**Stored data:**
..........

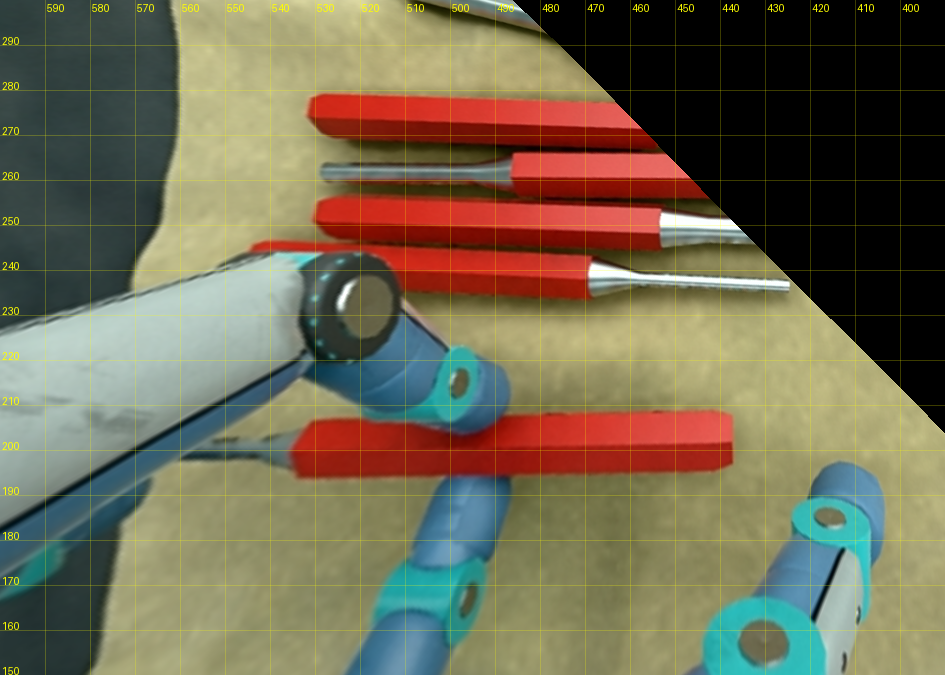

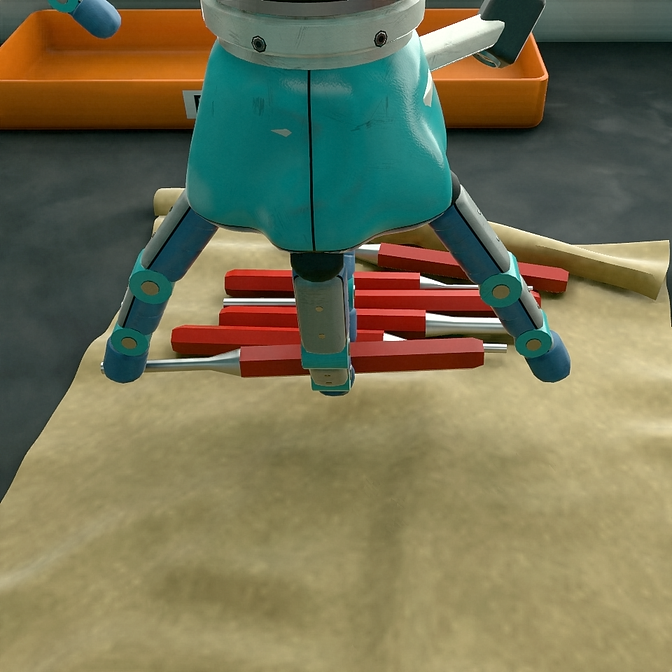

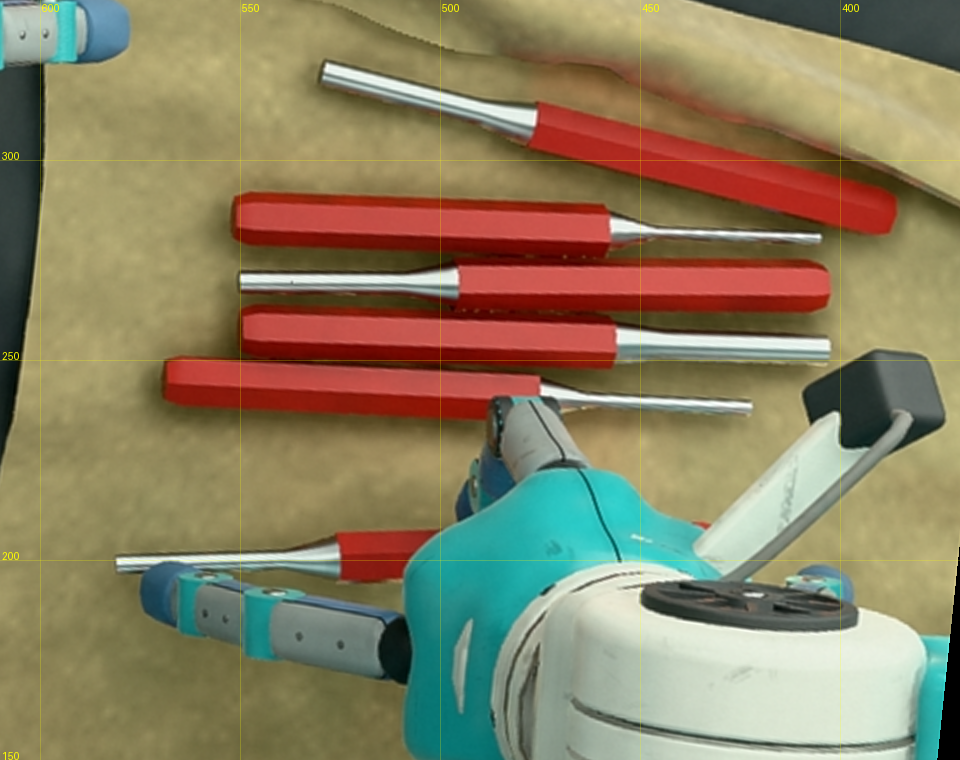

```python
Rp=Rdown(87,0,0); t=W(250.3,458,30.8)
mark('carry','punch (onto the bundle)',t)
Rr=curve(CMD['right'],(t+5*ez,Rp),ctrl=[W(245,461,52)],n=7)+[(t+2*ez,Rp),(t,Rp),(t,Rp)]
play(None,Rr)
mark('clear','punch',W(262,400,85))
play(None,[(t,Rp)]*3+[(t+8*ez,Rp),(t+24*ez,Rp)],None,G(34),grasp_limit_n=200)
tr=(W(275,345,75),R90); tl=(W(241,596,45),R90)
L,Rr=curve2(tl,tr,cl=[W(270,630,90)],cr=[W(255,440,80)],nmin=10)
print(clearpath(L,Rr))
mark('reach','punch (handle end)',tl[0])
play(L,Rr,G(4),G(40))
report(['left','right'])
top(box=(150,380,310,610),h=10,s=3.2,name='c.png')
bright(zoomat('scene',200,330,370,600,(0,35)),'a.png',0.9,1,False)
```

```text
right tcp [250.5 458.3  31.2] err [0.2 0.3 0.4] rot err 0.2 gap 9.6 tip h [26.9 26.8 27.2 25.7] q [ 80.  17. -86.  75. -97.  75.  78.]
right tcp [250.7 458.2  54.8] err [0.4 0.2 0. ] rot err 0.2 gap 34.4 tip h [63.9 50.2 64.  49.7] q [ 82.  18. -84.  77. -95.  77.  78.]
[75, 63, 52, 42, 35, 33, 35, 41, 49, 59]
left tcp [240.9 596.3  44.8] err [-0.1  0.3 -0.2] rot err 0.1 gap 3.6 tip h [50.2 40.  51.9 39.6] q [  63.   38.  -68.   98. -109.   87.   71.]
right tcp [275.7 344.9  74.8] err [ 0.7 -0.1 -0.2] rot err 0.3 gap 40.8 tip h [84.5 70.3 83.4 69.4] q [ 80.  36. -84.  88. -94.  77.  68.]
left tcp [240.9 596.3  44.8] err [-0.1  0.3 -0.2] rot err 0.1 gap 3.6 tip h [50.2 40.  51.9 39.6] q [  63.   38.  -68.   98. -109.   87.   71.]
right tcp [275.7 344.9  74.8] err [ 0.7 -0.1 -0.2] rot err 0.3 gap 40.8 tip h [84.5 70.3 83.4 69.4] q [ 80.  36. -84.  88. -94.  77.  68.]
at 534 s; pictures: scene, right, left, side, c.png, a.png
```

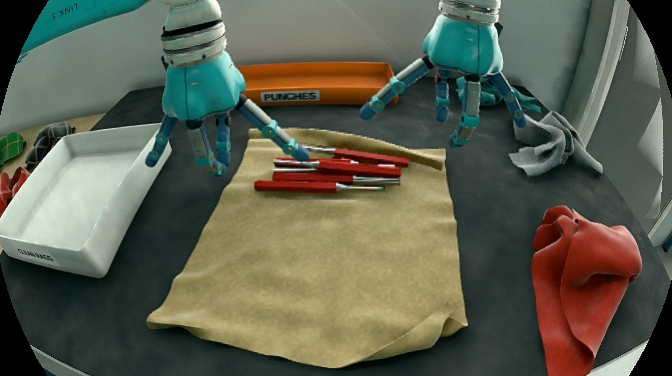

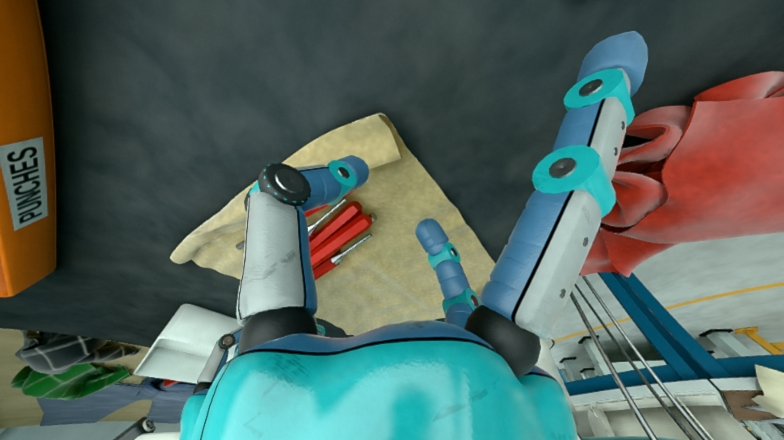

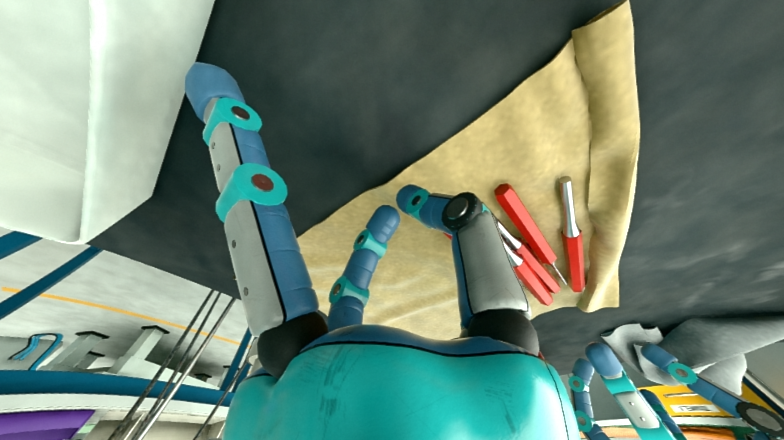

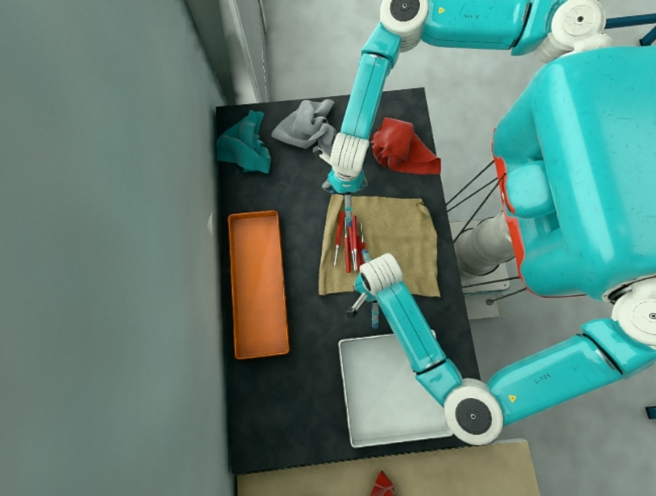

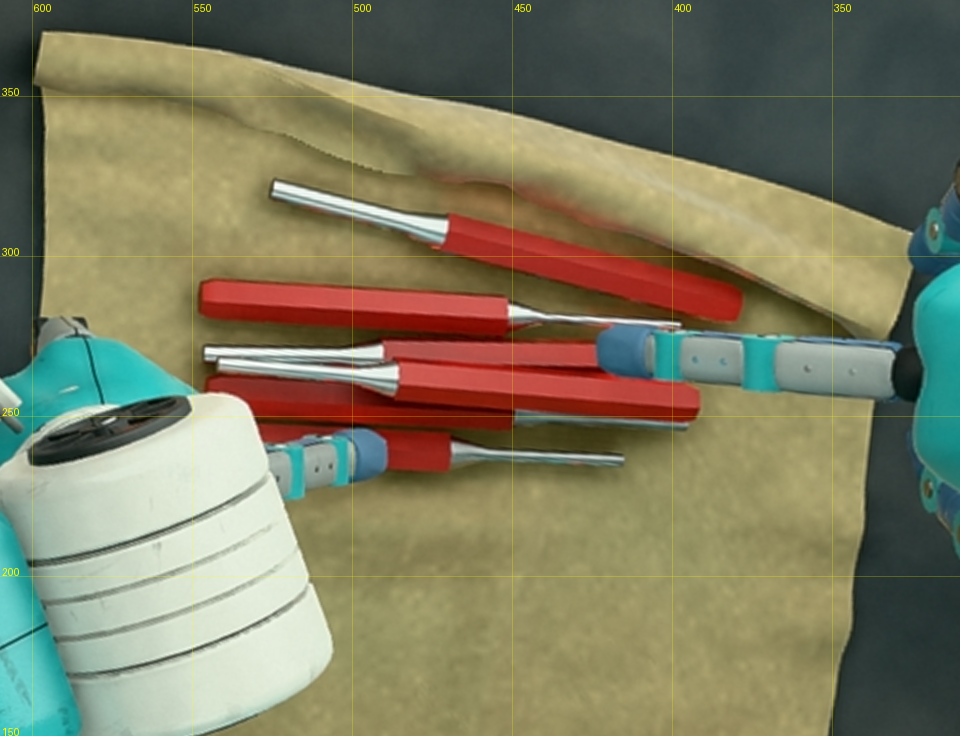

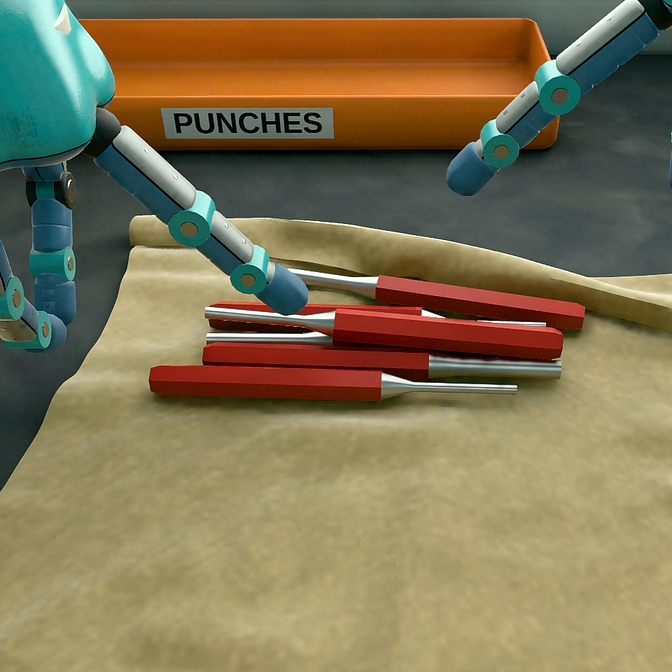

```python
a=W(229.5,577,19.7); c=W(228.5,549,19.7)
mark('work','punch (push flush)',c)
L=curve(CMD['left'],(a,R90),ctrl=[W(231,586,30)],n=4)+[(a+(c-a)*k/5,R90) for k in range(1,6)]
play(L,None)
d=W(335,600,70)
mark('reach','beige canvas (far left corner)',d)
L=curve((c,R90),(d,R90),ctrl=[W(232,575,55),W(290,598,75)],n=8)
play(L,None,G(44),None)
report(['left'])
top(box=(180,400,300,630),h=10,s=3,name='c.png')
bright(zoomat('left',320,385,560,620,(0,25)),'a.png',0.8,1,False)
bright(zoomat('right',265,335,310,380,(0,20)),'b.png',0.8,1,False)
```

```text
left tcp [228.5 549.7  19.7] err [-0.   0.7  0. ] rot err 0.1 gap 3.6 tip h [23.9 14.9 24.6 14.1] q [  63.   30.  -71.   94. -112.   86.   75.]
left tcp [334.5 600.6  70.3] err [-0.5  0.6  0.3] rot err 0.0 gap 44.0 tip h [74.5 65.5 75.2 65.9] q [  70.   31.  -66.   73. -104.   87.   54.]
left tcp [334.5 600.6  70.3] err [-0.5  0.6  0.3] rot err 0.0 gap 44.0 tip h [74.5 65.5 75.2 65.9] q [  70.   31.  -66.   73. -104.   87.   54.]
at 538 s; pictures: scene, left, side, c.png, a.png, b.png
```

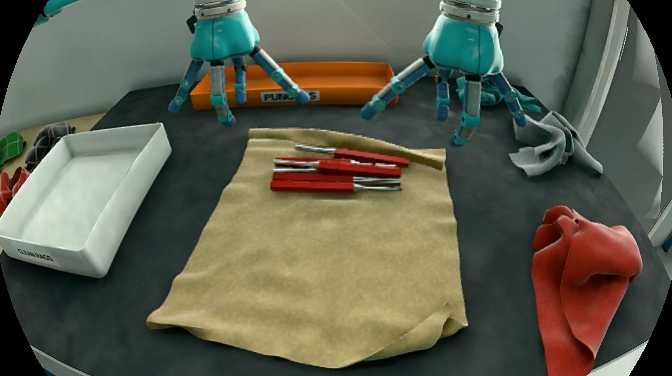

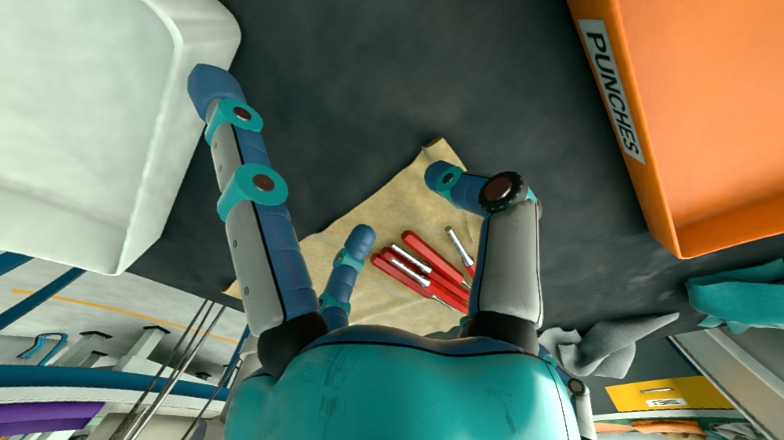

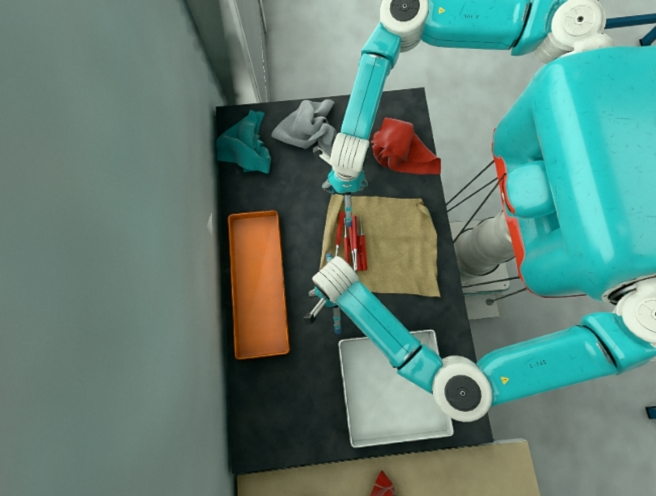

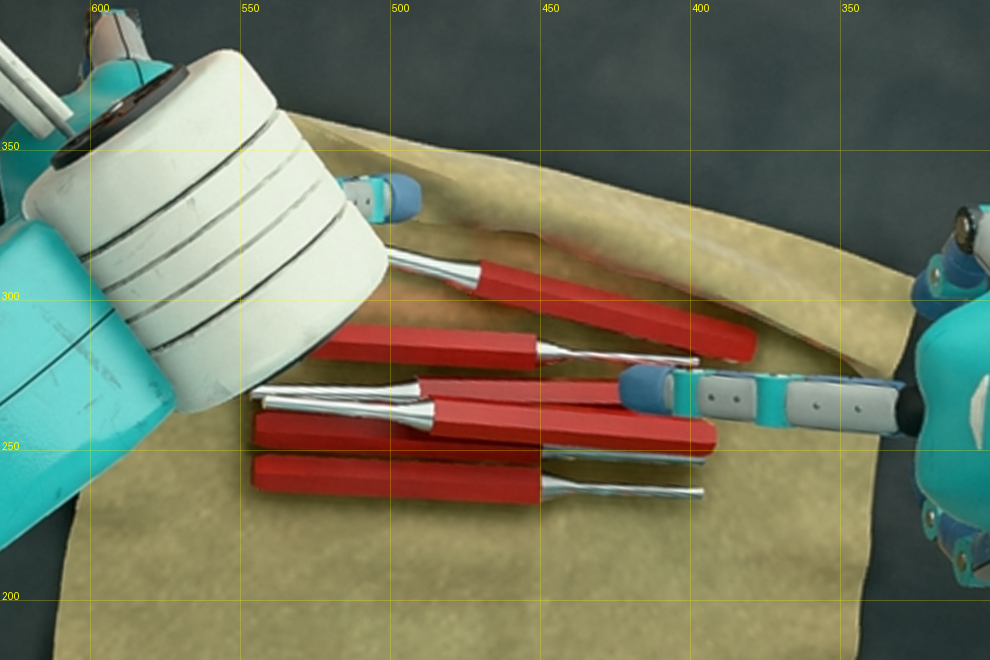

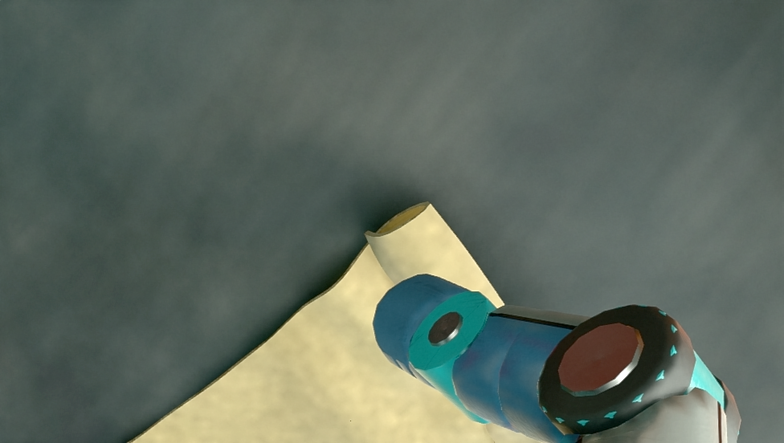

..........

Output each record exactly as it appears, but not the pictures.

```python
Rp=Rdown(87,0,0); t=W(250.3,458,30.8)
mark('carry','punch (onto the bundle)',t)
Rr=curve(CMD['right'],(t+5*ez,Rp),ctrl=[W(245,461,52)],n=7)+[(t+2*ez,Rp),(t,Rp),(t,Rp)]
play(None,Rr)
mark('clear','punch',W(262,400,85))
play(None,[(t,Rp)]*3+[(t+8*ez,Rp),(t+24*ez,Rp)],None,G(34),grasp_limit_n=200)
tr=(W(275,345,75),R90); tl=(W(241,596,45),R90)
L,Rr=curve2(tl,tr,cl=[W(270,630,90)],cr=[W(255,440,80)],nmin=10)
print(clearpath(L,Rr))
mark('reach','punch (handle end)',tl[0])
play(L,Rr,G(4),G(40))
report(['left','right'])
top(box=(150,380,310,610),h=10,s=3.2,name='c.png')
bright(zoomat('scene',200,330,370,600,(0,35)),'a.png',0.9,1,False)
```

```text
right tcp [250.5 458.3  31.2] err [0.2 0.3 0.4] rot err 0.2 gap 9.6 tip h [26.9 26.8 27.2 25.7] q [ 80.  17. -86.  75. -97.  75.  78.]
right tcp [250.7 458.2  54.8] err [0.4 0.2 0. ] rot err 0.2 gap 34.4 tip h [63.9 50.2 64.  49.7] q [ 82.  18. -84.  77. -95.  77.  78.]
[75, 63, 52, 42, 35, 33, 35, 41, 49, 59]
left tcp [240.9 596.3  44.8] err [-0.1  0.3 -0.2] rot err 0.1 gap 3.6 tip h [50.2 40.  51.9 39.6] q [  63.   38.  -68.   98. -109.   87.   71.]
right tcp [275.7 344.9  74.8] err [ 0.7 -0.1 -0.2] rot err 0.3 gap 40.8 tip h [84.5 70.3 83.4 69.4] q [ 80.  36. -84.  88. -94.  77.  68.]
left tcp [240.9 596.3  44.8] err [-0.1  0.3 -0.2] rot err 0.1 gap 3.6 tip h [50.2 40.  51.9 39.6] q [  63.   38.  -68.   98. -109.   87.   71.]
right tcp [275.7 344.9  74.8] err [ 0.7 -0.1 -0.2] rot err 0.3 gap 40.8 tip h [84.5 70.3 83.4 69.4] q [ 80.  36. -84.  88. -94.  77.  68.]
at 534 s; pictures: scene, right, left, side, c.png, a.png
```







```python
a=W(229.5,577,19.7); c=W(228.5,549,19.7)
mark('work','punch (push flush)',c)
L=curve(CMD['left'],(a,R90),ctrl=[W(231,586,30)],n=4)+[(a+(c-a)*k/5,R90) for k in range(1,6)]
play(L,None)
d=W(335,600,70)
mark('reach','beige canvas (far left corner)',d)
L=curve((c,R90),(d,R90),ctrl=[W(232,575,55),W(290,598,75)],n=8)
play(L,None,G(44),None)
report(['left'])
top(box=(180,400,300,630),h=10,s=3,name='c.png')
bright(zoomat('left',320,385,560,620,(0,25)),'a.png',0.8,1,False)
bright(zoomat('right',265,335,310,380,(0,20)),'b.png',0.8,1,False)
```

```text
left tcp [228.5 549.7  19.7] err [-0.   0.7  0. ] rot err 0.1 gap 3.6 tip h [23.9 14.9 24.6 14.1] q [  63.   30.  -71.   94. -112.   86.   75.]
left tcp [334.5 600.6  70.3] err [-0.5  0.6  0.3] rot err 0.0 gap 44.0 tip h [74.5 65.5 75.2 65.9] q [  70.   31.  -66.   73. -104.   87.   54.]
left tcp [334.5 600.6  70.3] err [-0.5  0.6  0.3] rot err 0.0 gap 44.0 tip h [74.5 65.5 75.2 65.9] q [  70.   31.  -66.   73. -104.   87.   54.]
at 538 s; pictures: scene, left, side, c.png, a.png, b.png
```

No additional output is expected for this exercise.